Sustainable materials NL
- Participants | More than three hundred parties under the banner of the MaterialenNL platform, including companies, knowledge institutions and research organizations
- Advice | Contingent grant of € 220 million
Sustainable MaterialsNL connects three material clusters: energy materials, building materials and circular plastic. It wants to play a leading role in the development of sustainable and circular materials and materials uses to strengthen the Dutch economy while reducing CO2 emissions.2neutral and circular. Twelve demonstrators will be built around the three material themes, aimed at developing, testing and applying specific sustainable material innovations. In addition, there are overall development programs and facilities in so-called cross-connections.

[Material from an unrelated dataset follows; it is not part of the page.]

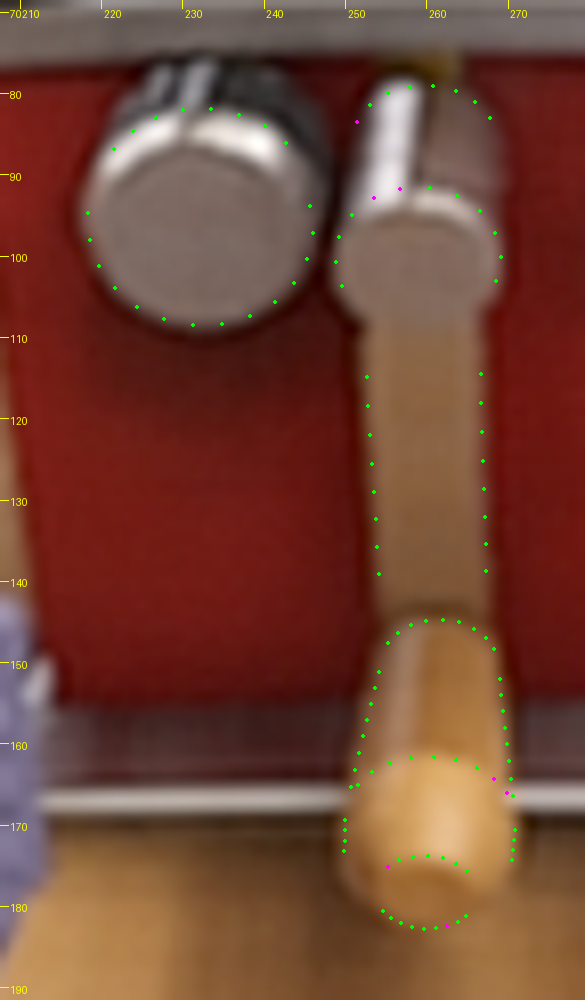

The Advisory Committee considers it an important societal task to make the materials sector more sustainable. In addition to focusing on social benefits, the proposal also aims to give the Netherlands a significant economic boost. This combination is strong and problem-free in accordance with the Growth Fund’s goals. However, the committee finds the current approach too large-scale. The three materials sectors and the twelve demonstrators have limited coherence and therefore a limited potential reinforcing effect. The controllability is also very complex. In addition, the Dutch starting position is not equally convincing in all areas. The committee advises positively on the circular plastic component, which is why the price is intended.
Brightlands Chemelot Campus contributes to the proposal with Brightlands Circular Space (BCS). SABIC, Maastricht University, TNO and Brightlands Chemelot Campus are working together on further development of infrastructure for pre-treatment, upscaling, design of and for circular materials and development of applications based on post-consumer recycling. In this way, BSC connects two worlds: academic and business innovations and commercial upscaling. The goal is to set up the circular plastic value chain concretely and develop new technology to upscale the production of circular plastic and other materials.